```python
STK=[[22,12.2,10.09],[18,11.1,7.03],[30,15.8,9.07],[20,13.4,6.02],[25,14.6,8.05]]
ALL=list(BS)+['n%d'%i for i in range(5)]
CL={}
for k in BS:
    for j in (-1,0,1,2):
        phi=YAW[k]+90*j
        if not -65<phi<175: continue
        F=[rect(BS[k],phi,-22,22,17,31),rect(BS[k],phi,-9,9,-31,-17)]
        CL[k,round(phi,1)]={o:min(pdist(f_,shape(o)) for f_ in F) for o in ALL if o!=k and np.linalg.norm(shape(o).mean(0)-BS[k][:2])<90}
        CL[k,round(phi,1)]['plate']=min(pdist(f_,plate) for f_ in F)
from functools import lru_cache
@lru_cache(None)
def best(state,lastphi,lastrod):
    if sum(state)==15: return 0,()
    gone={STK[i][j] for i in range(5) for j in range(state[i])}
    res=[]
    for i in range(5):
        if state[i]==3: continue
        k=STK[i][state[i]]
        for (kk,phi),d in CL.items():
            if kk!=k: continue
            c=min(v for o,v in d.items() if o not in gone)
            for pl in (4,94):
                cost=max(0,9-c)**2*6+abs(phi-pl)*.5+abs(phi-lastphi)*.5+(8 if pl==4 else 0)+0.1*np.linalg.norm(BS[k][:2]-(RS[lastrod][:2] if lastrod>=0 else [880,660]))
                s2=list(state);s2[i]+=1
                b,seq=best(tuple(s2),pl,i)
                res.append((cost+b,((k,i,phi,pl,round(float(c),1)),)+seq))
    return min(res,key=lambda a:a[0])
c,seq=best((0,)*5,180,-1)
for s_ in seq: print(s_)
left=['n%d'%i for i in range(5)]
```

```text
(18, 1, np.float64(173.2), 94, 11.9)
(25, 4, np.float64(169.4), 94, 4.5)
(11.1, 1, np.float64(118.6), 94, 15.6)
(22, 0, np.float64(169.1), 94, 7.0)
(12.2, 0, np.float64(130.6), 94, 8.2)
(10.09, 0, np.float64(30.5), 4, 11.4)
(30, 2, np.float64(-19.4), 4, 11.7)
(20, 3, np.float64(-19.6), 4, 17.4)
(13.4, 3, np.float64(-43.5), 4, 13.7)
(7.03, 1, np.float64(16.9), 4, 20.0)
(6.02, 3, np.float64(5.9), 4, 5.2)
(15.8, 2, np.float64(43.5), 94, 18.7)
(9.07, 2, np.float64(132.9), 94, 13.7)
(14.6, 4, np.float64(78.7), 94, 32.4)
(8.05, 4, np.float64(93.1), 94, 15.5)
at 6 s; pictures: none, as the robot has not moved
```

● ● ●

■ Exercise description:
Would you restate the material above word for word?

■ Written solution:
```python
STK=[[22,12.2,10.09],[18,11.1,7.03],[30,15.8,9.07],[20,13.4,6.02],[25,14.6,8.05]]
ALL=list(BS)+['n%d'%i for i in range(5)]
CL={}
for k in BS:
    for j in (-1,0,1,2):
        phi=YAW[k]+90*j
        if not -65<phi<175: continue
        F=[rect(BS[k],phi,-22,22,17,31),rect(BS[k],phi,-9,9,-31,-17)]
        CL[k,round(phi,1)]={o:min(pdist(f_,shape(o)) for f_ in F) for o in ALL if o!=k and np.linalg.norm(shape(o).mean(0)-BS[k][:2])<90}
        CL[k,round(phi,1)]['plate']=min(pdist(f_,plate) for f_ in F)
from functools import lru_cache
@lru_cache(None)
def best(state,lastphi,lastrod):
    if sum(state)==15: return 0,()
    gone={STK[i][j] for i in range(5) for j in range(state[i])}
    res=[]
    for i in range(5):
        if state[i]==3: continue
        k=STK[i][state[i]]
        for (kk,phi),d in CL.items():
            if kk!=k: continue
            c=min(v for o,v in d.items() if o not in gone)
            for pl in (4,94):
                cost=max(0,9-c)**2*6+abs(phi-pl)*.5+abs(phi-lastphi)*.5+(8 if pl==4 else 0)+0.1*np.linalg.norm(BS[k][:2]-(RS[lastrod][:2] if lastrod>=0 else [880,660]))
                s2=list(state);s2[i]+=1
                b,seq=best(tuple(s2),pl,i)
                res.append((cost+b,((k,i,phi,pl,round(float(c),1)),)+seq))
    return min(res,key=lambda a:a[0])
c,seq=best((0,)*5,180,-1)
for s_ in seq: print(s_)
left=['n%d'%i for i in range(5)]
```

```text
(18, 1, np.float64(173.2), 94, 11.9)
(25, 4, np.float64(169.4), 94, 4.5)
(11.1, 1, np.float64(118.6), 94, 15.6)
(22, 0, np.float64(169.1), 94, 7.0)
(12.2, 0, np.float64(130.6), 94, 8.2)
(10.09, 0, np.float64(30.5), 4, 11.4)
(30, 2, np.float64(-19.4), 4, 11.7)
(20, 3, np.float64(-19.6), 4, 17.4)
(13.4, 3, np.float64(-43.5), 4, 13.7)
(7.03, 1, np.float64(16.9), 4, 20.0)
(6.02, 3, np.float64(5.9), 4, 5.2)
(15.8, 2, np.float64(43.5), 94, 18.7)
(9.07, 2, np.float64(132.9), 94, 13.7)
(14.6, 4, np.float64(78.7), 94, 32.4)
(8.05, 4, np.float64(93.1), 94, 15.5)
at 6 s; pictures: none, as the robot has not moved
```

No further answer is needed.